On April 29, 2019, President Trump ordered new restrictions on asylum seekers at the Mexican border — including application fees and work permit restraints — and directed that cases in the already clogged immigration courts be settled within 180 days.
On May 2, 2019, Department of Homeland Security announced that it had stepped up its collection of biometric data from migrant families to include a DNA testing pilot program and the fingerprinting of children under the age of 14.
Travel ban and refugee suspensionEdit
On January 27, 2017, Trump signed an executive order (Number 13769), titled "Protecting the Nation From Terrorist Attacks by Foreign Nationals", that suspended entry for citizens of seven countries for 90 days: Iraq, Iran, Libya, Somalia, Sudan, Syria and Yemen, totaling more than 134 million people. The order also stopped the admission of refugees of the Syrian Civil War indefinitely, and the entry of all refugees to the United States for 120 days. Refugees who were on their way to the United States when the order was signed were stopped and detained at airports.

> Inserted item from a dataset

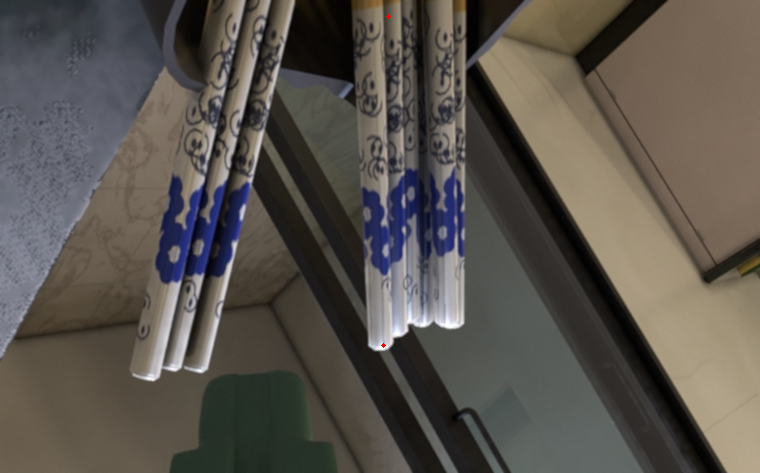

Implicated by this order is 8 U.S.C. Sec. 1182 "Whenever the President finds that the entry of any aliens or of any class of aliens into the United States would be detrimental to the interests of the United States, he may by proclamation, and for such period as he shall deem necessary, suspend the entry of all aliens or any class of aliens as immigrants or nonimmigrants, or impose on the entry of aliens any restrictions he may deem to be appropriate." 8 U.S. Code § 1182 (Section 212(f) of the Immigration and Nationality Act of 1952).
Critics argue that Congress later restricted this power in 1965, stating plainly that no person could be "discriminated against in the issuance of an immigrant visa because of the person's race, sex, nationality, place of birth or place of residence." (8 U.S. Code § 1152) The only exceptions are those provided for by Congress (such as the preference for Cuban asylum seekers).

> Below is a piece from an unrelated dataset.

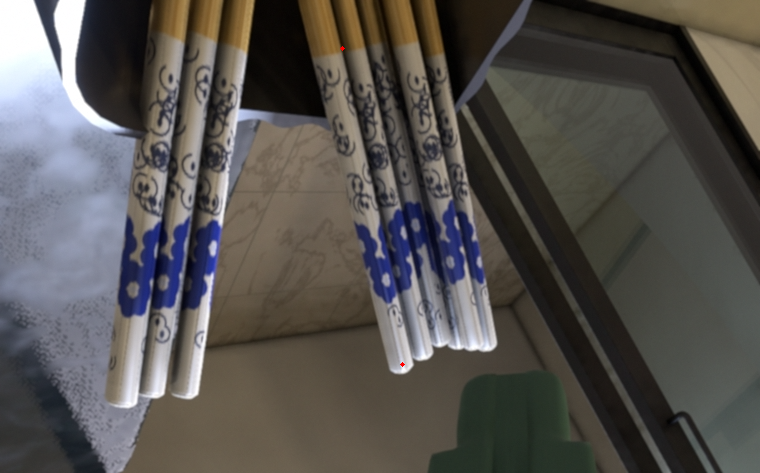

Many legal challenges to the order were brought immediately after its issuance: from January 28 to 31, almost 50 cases were filed in federal courts. Some courts, in turn, granted temporary relief, including a nationwide temporary restraining order (TRO) that barred the enforcement of major parts of the executive order. The Trump administration is appealing the TRO.
On March 6, 2017, Trump signed a revised executive order, that, among other differences with the original order, excluded Iraq, visa-holders, and permanent residents from the temporary suspension and did not differentiate Syrian refugees from refugees from other countries.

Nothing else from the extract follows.